Json: Ignore nullptr values on constructing json object from a container

Created on 10 Jan 2019  路  5Comments  路  Source: nlohmann/json

I use void to_json(json& j, const Bar& b) function. In some cases I would like this function to just assign nullptr to j. For example...

void to_json(nlohmann::json& j, const Bar& b) {
    if (b.value == __FLT_MAX__) {
        j = nullptr;
        return;
    }
    j["name"] = b.name;
    j["value"] = b.value;
}
...

    std::vector<Bar> bars;
    bars.emplace_back("b1", 1.234);
    bars.emplace_back("b2", __FLT_MAX__);
    bars.emplace_back("b3", __FLT_MAX__);

    nlohmann::json j(bars);
    std::cout << j.dump(4) << std::endl;

Output...

[
    {
        "name": "b1",
        "value": 1.232
    },
    null,
    null
]

Is there a way for nullptr objects to just get ignored when the json object is created?
Such that the object to be...

[
    {
        "name": "b1",
        "value": 1.232
    }
]

I am aware of the parser_callback_t, anything similar for this?

question proposed fix

Most helpful comment

Another way to do this would be to provide an explicit to_json() for std::vector<Bar>, and apply the filter there:

void to_json(nlohmann::json& j, const Bar& b) {
    j["name"] = b.name;
    j["value"] = b.value;
}

void to_json(nlohmann::json& j, const std::vector<Bar>& b) {
  for(const auto& i : b) {
    if(i.value == __FLT_MAX__) {continue;}
    j.push_back(i);
  }
}

All 5 comments

Unfortunately, this is not possible at the moment (maybe @theodelrieu has an idea).

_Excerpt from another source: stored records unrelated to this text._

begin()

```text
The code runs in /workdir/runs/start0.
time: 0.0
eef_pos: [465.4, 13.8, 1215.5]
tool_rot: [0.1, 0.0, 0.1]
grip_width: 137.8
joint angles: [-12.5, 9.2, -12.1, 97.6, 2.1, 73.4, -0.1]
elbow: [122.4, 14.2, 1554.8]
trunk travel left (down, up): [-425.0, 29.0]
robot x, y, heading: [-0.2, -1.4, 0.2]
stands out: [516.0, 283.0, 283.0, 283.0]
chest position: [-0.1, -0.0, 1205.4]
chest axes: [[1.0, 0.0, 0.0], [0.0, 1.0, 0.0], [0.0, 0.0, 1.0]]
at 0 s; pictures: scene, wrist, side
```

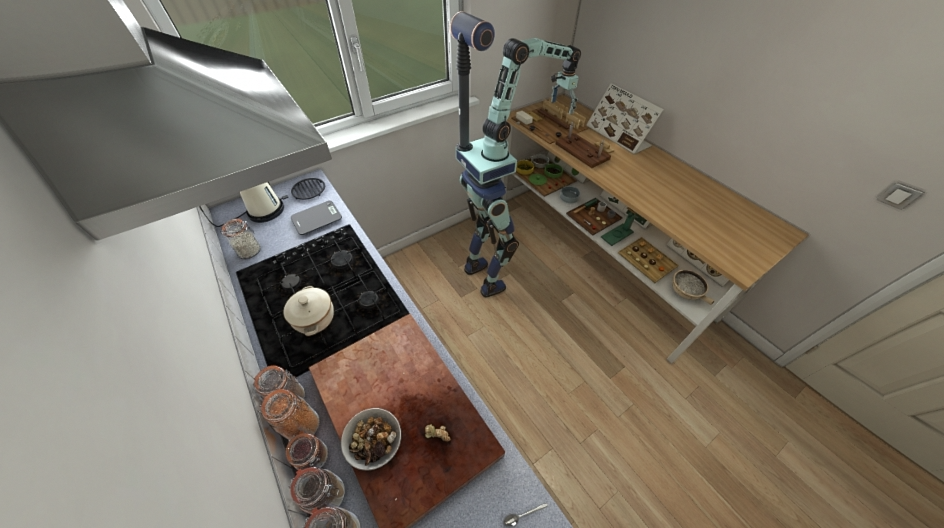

In the meantime, you can employ the erase-remove idiom to remove null values, just like it is possible for std::vector:

j.erase(std::remove(j.begin(), j.end(), nullptr), j.end());

Another way to do this would be to provide an explicit to_json() for std::vector<Bar>, and apply the filter there:

void to_json(nlohmann::json& j, const Bar& b) {
    j["name"] = b.name;
    j["value"] = b.value;
}

void to_json(nlohmann::json& j, const std::vector<Bar>& b) {
  for(const auto& i : b) {
    if(i.value == __FLT_MAX__) {continue;}
    j.push_back(i);
  }
}

@FrancoisChabot very nice workaround indeed!

@vassilisw Does this solve your issue?

Yes it does, thanks (sorry for not closing).